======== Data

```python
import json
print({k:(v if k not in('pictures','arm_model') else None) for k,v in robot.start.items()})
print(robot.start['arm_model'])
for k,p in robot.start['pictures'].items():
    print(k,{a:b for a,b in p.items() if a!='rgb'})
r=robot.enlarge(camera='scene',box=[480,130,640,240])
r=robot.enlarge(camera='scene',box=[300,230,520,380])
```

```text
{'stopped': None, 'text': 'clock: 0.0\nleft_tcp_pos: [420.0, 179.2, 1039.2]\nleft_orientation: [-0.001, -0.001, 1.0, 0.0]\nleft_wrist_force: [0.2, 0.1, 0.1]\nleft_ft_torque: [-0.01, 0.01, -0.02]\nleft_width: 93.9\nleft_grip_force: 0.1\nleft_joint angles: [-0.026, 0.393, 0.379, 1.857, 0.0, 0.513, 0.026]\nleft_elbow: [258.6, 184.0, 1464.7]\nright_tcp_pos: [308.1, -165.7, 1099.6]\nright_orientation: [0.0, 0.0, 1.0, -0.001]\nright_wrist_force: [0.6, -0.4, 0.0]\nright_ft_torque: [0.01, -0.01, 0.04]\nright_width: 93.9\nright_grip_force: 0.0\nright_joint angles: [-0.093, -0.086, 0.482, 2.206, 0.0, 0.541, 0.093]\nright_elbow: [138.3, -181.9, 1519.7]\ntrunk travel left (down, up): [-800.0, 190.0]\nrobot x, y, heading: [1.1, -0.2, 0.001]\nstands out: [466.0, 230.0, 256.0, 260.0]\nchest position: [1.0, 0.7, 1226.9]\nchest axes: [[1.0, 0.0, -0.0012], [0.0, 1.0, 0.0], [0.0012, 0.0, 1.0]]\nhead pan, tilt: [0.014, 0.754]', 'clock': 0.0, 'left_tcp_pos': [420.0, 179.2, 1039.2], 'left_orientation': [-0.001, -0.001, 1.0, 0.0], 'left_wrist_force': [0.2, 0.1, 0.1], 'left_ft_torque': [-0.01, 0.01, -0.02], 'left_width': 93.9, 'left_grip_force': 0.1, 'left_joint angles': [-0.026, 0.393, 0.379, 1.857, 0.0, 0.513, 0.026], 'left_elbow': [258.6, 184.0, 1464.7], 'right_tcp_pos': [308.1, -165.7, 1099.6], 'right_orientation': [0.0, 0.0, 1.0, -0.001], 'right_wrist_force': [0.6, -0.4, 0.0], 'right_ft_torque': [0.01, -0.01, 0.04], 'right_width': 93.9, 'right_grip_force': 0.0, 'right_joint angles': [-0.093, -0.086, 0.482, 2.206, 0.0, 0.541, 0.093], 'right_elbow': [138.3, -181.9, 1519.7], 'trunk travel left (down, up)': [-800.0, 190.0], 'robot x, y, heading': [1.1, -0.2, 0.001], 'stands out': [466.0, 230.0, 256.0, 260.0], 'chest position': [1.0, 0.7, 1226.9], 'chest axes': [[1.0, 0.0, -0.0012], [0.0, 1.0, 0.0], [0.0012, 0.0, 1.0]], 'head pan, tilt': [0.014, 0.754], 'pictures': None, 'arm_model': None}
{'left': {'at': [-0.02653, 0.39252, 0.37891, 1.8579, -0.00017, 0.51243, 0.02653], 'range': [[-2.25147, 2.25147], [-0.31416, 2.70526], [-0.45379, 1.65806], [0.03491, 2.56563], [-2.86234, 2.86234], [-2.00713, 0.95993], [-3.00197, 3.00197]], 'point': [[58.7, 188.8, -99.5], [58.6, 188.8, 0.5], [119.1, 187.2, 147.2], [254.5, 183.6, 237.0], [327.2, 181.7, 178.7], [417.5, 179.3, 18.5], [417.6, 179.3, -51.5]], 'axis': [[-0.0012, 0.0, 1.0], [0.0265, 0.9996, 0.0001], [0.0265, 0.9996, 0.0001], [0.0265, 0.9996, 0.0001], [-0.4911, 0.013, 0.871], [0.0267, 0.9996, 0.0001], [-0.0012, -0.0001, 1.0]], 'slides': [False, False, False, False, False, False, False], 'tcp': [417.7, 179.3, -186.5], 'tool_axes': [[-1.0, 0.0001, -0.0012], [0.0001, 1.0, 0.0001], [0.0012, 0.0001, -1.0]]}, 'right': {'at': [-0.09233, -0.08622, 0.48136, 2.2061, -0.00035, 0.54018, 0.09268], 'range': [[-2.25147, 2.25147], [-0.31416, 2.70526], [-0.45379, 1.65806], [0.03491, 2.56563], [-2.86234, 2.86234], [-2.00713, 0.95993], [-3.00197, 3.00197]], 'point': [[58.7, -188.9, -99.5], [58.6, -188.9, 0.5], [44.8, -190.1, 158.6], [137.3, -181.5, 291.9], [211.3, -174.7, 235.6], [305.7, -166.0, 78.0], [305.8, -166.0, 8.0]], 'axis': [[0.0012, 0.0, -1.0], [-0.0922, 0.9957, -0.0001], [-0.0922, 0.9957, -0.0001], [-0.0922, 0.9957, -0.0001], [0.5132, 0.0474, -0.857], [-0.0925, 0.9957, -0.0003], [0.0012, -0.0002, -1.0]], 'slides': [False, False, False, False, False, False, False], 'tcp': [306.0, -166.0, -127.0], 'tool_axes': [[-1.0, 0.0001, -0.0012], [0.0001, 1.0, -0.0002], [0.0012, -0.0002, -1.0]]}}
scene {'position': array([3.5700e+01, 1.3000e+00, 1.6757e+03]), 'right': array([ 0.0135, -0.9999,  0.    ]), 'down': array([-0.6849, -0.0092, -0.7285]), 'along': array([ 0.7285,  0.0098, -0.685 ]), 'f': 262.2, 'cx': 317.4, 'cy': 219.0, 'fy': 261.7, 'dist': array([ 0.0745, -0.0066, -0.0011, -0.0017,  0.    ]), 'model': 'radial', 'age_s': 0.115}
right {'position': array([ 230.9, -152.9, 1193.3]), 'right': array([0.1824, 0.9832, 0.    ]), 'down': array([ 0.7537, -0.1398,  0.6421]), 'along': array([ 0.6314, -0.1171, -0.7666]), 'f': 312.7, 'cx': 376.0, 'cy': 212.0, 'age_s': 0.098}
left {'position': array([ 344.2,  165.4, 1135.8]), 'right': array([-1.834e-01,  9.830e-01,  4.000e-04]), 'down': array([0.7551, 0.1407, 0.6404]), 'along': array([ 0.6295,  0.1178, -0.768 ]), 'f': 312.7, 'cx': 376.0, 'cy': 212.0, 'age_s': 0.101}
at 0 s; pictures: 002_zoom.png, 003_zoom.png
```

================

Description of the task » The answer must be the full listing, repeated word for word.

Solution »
```python
import json
print({k:(v if k not in('pictures','arm_model') else None) for k,v in robot.start.items()})
print(robot.start['arm_model'])
for k,p in robot.start['pictures'].items():
    print(k,{a:b for a,b in p.items() if a!='rgb'})
r=robot.enlarge(camera='scene',box=[480,130,640,240])
r=robot.enlarge(camera='scene',box=[300,230,520,380])
```

```text
{'stopped': None, 'text': 'clock: 0.0\nleft_tcp_pos: [420.0, 179.2, 1039.2]\nleft_orientation: [-0.001, -0.001, 1.0, 0.0]\nleft_wrist_force: [0.2, 0.1, 0.1]\nleft_ft_torque: [-0.01, 0.01, -0.02]\nleft_width: 93.9\nleft_grip_force: 0.1\nleft_joint angles: [-0.026, 0.393, 0.379, 1.857, 0.0, 0.513, 0.026]\nleft_elbow: [258.6, 184.0, 1464.7]\nright_tcp_pos: [308.1, -165.7, 1099.6]\nright_orientation: [0.0, 0.0, 1.0, -0.001]\nright_wrist_force: [0.6, -0.4, 0.0]\nright_ft_torque: [0.01, -0.01, 0.04]\nright_width: 93.9\nright_grip_force: 0.0\nright_joint angles: [-0.093, -0.086, 0.482, 2.206, 0.0, 0.541, 0.093]\nright_elbow: [138.3, -181.9, 1519.7]\ntrunk travel left (down, up): [-800.0, 190.0]\nrobot x, y, heading: [1.1, -0.2, 0.001]\nstands out: [466.0, 230.0, 256.0, 260.0]\nchest position: [1.0, 0.7, 1226.9]\nchest axes: [[1.0, 0.0, -0.0012], [0.0, 1.0, 0.0], [0.0012, 0.0, 1.0]]\nhead pan, tilt: [0.014, 0.754]', 'clock': 0.0, 'left_tcp_pos': [420.0, 179.2, 1039.2], 'left_orientation': [-0.001, -0.001, 1.0, 0.0], 'left_wrist_force': [0.2, 0.1, 0.1], 'left_ft_torque': [-0.01, 0.01, -0.02], 'left_width': 93.9, 'left_grip_force': 0.1, 'left_joint angles': [-0.026, 0.393, 0.379, 1.857, 0.0, 0.513, 0.026], 'left_elbow': [258.6, 184.0, 1464.7], 'right_tcp_pos': [308.1, -165.7, 1099.6], 'right_orientation': [0.0, 0.0, 1.0, -0.001], 'right_wrist_force': [0.6, -0.4, 0.0], 'right_ft_torque': [0.01, -0.01, 0.04], 'right_width': 93.9, 'right_grip_force': 0.0, 'right_joint angles': [-0.093, -0.086, 0.482, 2.206, 0.0, 0.541, 0.093], 'right_elbow': [138.3, -181.9, 1519.7], 'trunk travel left (down, up)': [-800.0, 190.0], 'robot x, y, heading': [1.1, -0.2, 0.001], 'stands out': [466.0, 230.0, 256.0, 260.0], 'chest position': [1.0, 0.7, 1226.9], 'chest axes': [[1.0, 0.0, -0.0012], [0.0, 1.0, 0.0], [0.0012, 0.0, 1.0]], 'head pan, tilt': [0.014, 0.754], 'pictures': None, 'arm_model': None}
{'left': {'at': [-0.02653, 0.39252, 0.37891, 1.8579, -0.00017, 0.51243, 0.02653], 'range': [[-2.25147, 2.25147], [-0.31416, 2.70526], [-0.45379, 1.65806], [0.03491, 2.56563], [-2.86234, 2.86234], [-2.00713, 0.95993], [-3.00197, 3.00197]], 'point': [[58.7, 188.8, -99.5], [58.6, 188.8, 0.5], [119.1, 187.2, 147.2], [254.5, 183.6, 237.0], [327.2, 181.7, 178.7], [417.5, 179.3, 18.5], [417.6, 179.3, -51.5]], 'axis': [[-0.0012, 0.0, 1.0], [0.0265, 0.9996, 0.0001], [0.0265, 0.9996, 0.0001], [0.0265, 0.9996, 0.0001], [-0.4911, 0.013, 0.871], [0.0267, 0.9996, 0.0001], [-0.0012, -0.0001, 1.0]], 'slides': [False, False, False, False, False, False, False], 'tcp': [417.7, 179.3, -186.5], 'tool_axes': [[-1.0, 0.0001, -0.0012], [0.0001, 1.0, 0.0001], [0.0012, 0.0001, -1.0]]}, 'right': {'at': [-0.09233, -0.08622, 0.48136, 2.2061, -0.00035, 0.54018, 0.09268], 'range': [[-2.25147, 2.25147], [-0.31416, 2.70526], [-0.45379, 1.65806], [0.03491, 2.56563], [-2.86234, 2.86234], [-2.00713, 0.95993], [-3.00197, 3.00197]], 'point': [[58.7, -188.9, -99.5], [58.6, -188.9, 0.5], [44.8, -190.1, 158.6], [137.3, -181.5, 291.9], [211.3, -174.7, 235.6], [305.7, -166.0, 78.0], [305.8, -166.0, 8.0]], 'axis': [[0.0012, 0.0, -1.0], [-0.0922, 0.9957, -0.0001], [-0.0922, 0.9957, -0.0001], [-0.0922, 0.9957, -0.0001], [0.5132, 0.0474, -0.857], [-0.0925, 0.9957, -0.0003], [0.0012, -0.0002, -1.0]], 'slides': [False, False, False, False, False, False, False], 'tcp': [306.0, -166.0, -127.0], 'tool_axes': [[-1.0, 0.0001, -0.0012], [0.0001, 1.0, -0.0002], [0.0012, -0.0002, -1.0]]}}
scene {'position': array([3.5700e+01, 1.3000e+00, 1.6757e+03]), 'right': array([ 0.0135, -0.9999,  0.    ]), 'down': array([-0.6849, -0.0092, -0.7285]), 'along': array([ 0.7285,  0.0098, -0.685 ]), 'f': 262.2, 'cx': 317.4, 'cy': 219.0, 'fy': 261.7, 'dist': array([ 0.0745, -0.0066, -0.0011, -0.0017,  0.    ]), 'model': 'radial', 'age_s': 0.115}
right {'position': array([ 230.9, -152.9, 1193.3]), 'right': array([0.1824, 0.9832, 0.    ]), 'down': array([ 0.7537, -0.1398,  0.6421]), 'along': array([ 0.6314, -0.1171, -0.7666]), 'f': 312.7, 'cx': 376.0, 'cy': 212.0, 'age_s': 0.098}
left {'position': array([ 344.2,  165.4, 1135.8]), 'right': array([-1.834e-01,  9.830e-01,  4.000e-04]), 'down': array([0.7551, 0.1407, 0.6404]), 'along': array([ 0.6295,  0.1178, -0.768 ]), 'f': 312.7, 'cx': 376.0, 'cy': 212.0, 'age_s': 0.101}
at 0 s; pictures: 002_zoom.png, 003_zoom.png
```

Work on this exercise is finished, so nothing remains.